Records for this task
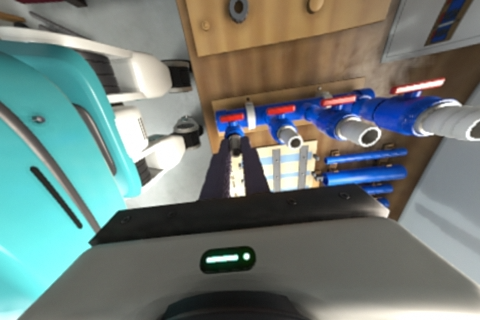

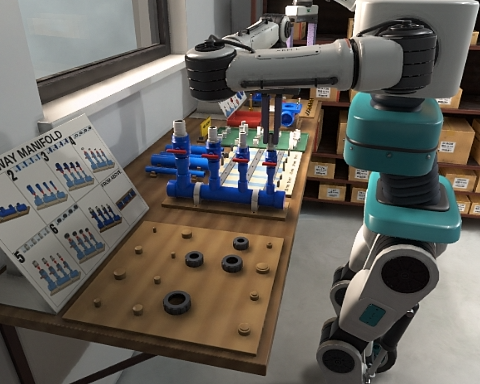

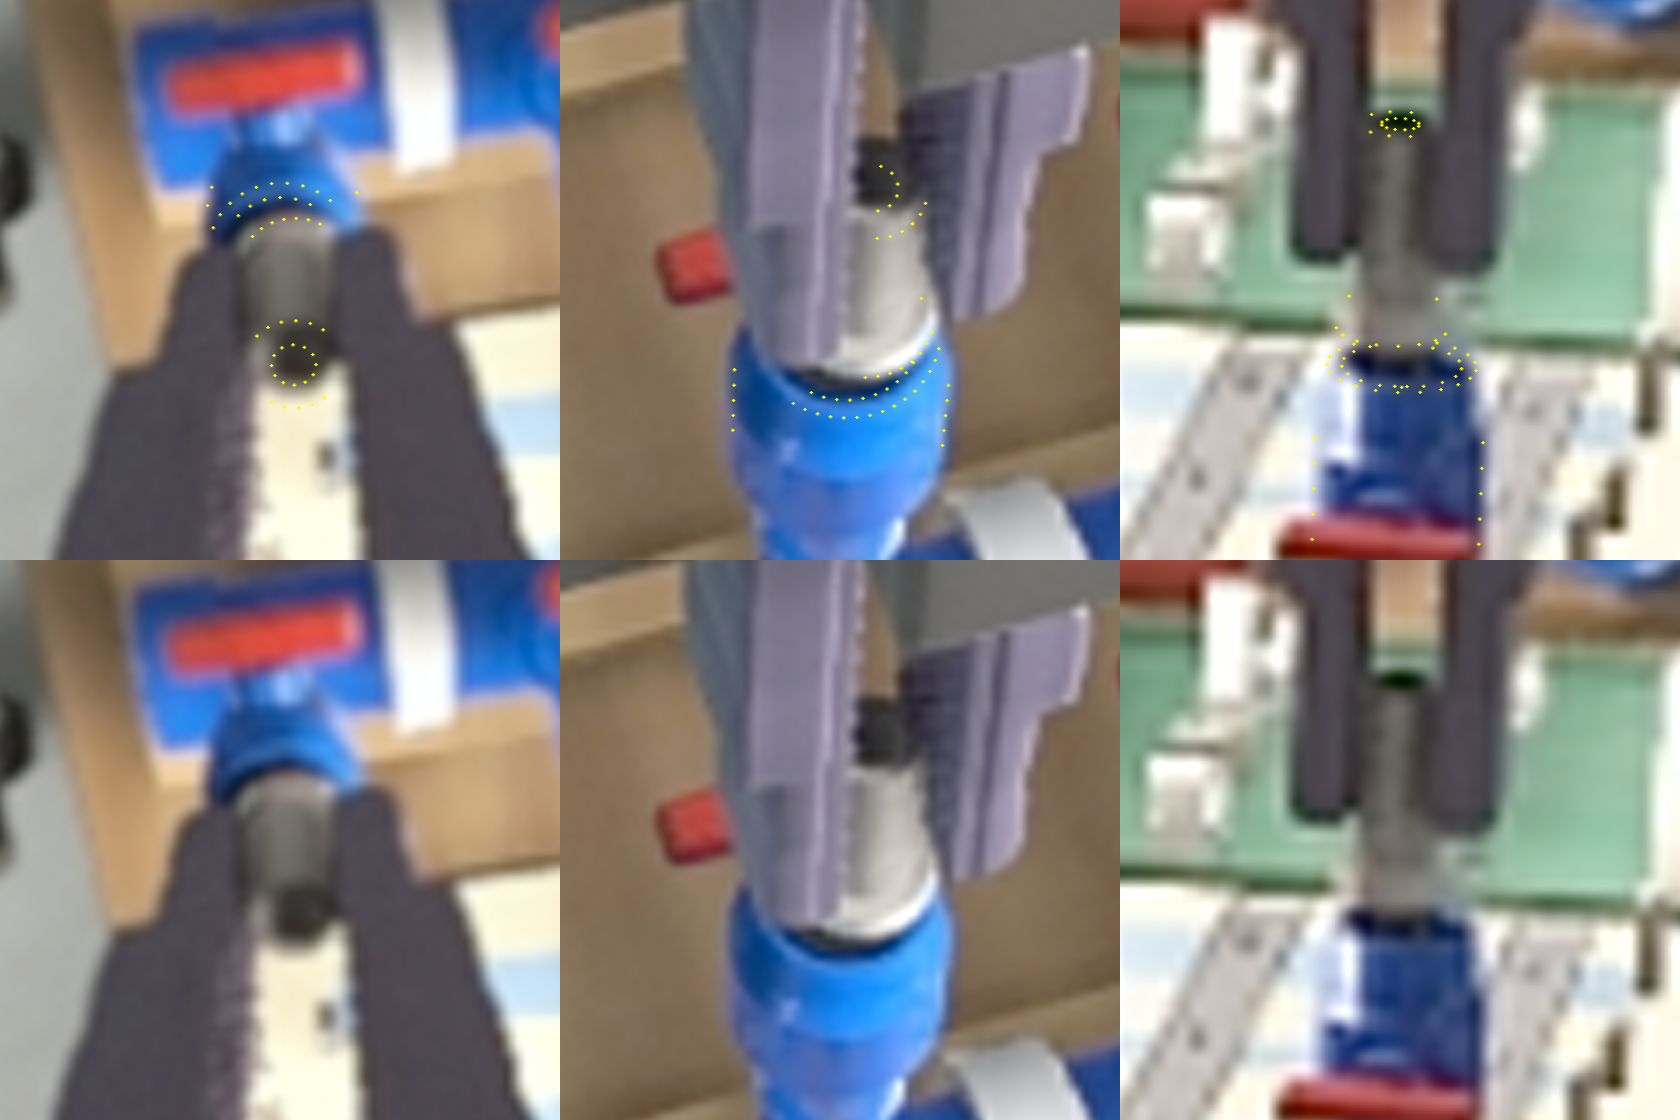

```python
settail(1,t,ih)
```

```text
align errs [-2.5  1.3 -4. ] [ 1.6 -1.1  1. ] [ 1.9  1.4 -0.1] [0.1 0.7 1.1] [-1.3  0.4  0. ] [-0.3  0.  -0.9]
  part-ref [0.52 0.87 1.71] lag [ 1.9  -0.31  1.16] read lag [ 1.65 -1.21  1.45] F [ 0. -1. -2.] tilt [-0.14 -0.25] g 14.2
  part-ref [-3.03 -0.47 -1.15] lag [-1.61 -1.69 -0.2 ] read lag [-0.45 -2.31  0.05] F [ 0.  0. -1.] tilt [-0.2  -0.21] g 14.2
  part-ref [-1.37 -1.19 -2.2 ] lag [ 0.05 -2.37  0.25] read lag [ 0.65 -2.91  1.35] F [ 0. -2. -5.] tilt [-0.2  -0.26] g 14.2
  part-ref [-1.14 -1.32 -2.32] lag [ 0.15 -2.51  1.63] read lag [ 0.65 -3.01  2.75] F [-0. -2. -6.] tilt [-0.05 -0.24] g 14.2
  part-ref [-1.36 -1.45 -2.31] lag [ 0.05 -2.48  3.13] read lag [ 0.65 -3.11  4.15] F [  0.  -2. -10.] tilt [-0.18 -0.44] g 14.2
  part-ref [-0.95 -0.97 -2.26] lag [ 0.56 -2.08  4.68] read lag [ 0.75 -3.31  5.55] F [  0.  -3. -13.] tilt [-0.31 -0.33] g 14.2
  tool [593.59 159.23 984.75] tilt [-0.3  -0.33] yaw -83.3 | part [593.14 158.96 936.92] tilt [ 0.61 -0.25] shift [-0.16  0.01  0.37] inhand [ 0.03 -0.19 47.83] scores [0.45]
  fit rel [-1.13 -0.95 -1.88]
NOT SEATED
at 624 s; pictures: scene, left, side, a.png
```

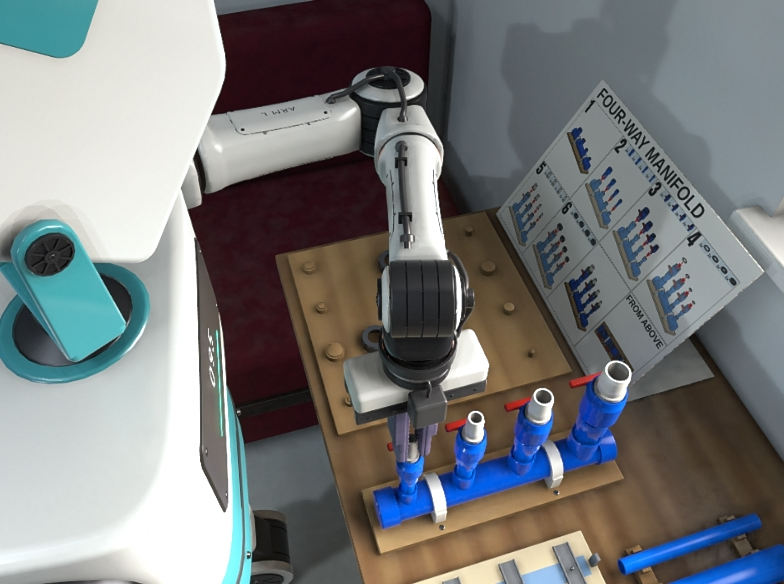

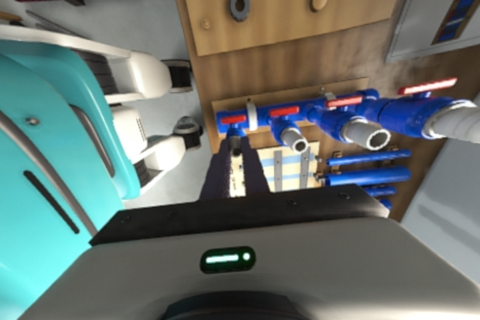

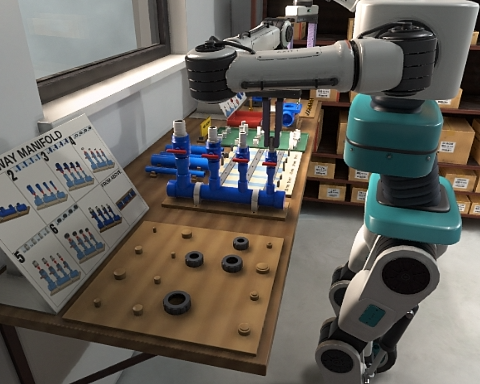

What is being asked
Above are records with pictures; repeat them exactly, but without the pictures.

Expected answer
```python
settail(1,t,ih)
```

```text
align errs [-2.5  1.3 -4. ] [ 1.6 -1.1  1. ] [ 1.9  1.4 -0.1] [0.1 0.7 1.1] [-1.3  0.4  0. ] [-0.3  0.  -0.9]
  part-ref [0.52 0.87 1.71] lag [ 1.9  -0.31  1.16] read lag [ 1.65 -1.21  1.45] F [ 0. -1. -2.] tilt [-0.14 -0.25] g 14.2
  part-ref [-3.03 -0.47 -1.15] lag [-1.61 -1.69 -0.2 ] read lag [-0.45 -2.31  0.05] F [ 0.  0. -1.] tilt [-0.2  -0.21] g 14.2
  part-ref [-1.37 -1.19 -2.2 ] lag [ 0.05 -2.37  0.25] read lag [ 0.65 -2.91  1.35] F [ 0. -2. -5.] tilt [-0.2  -0.26] g 14.2
  part-ref [-1.14 -1.32 -2.32] lag [ 0.15 -2.51  1.63] read lag [ 0.65 -3.01  2.75] F [-0. -2. -6.] tilt [-0.05 -0.24] g 14.2
  part-ref [-1.36 -1.45 -2.31] lag [ 0.05 -2.48  3.13] read lag [ 0.65 -3.11  4.15] F [  0.  -2. -10.] tilt [-0.18 -0.44] g 14.2
  part-ref [-0.95 -0.97 -2.26] lag [ 0.56 -2.08  4.68] read lag [ 0.75 -3.31  5.55] F [  0.  -3. -13.] tilt [-0.31 -0.33] g 14.2
  tool [593.59 159.23 984.75] tilt [-0.3  -0.33] yaw -83.3 | part [593.14 158.96 936.92] tilt [ 0.61 -0.25] shift [-0.16  0.01  0.37] inhand [ 0.03 -0.19 47.83] scores [0.45]
  fit rel [-1.13 -0.95 -1.88]
NOT SEATED
at 624 s; pictures: scene, left, side, a.png
```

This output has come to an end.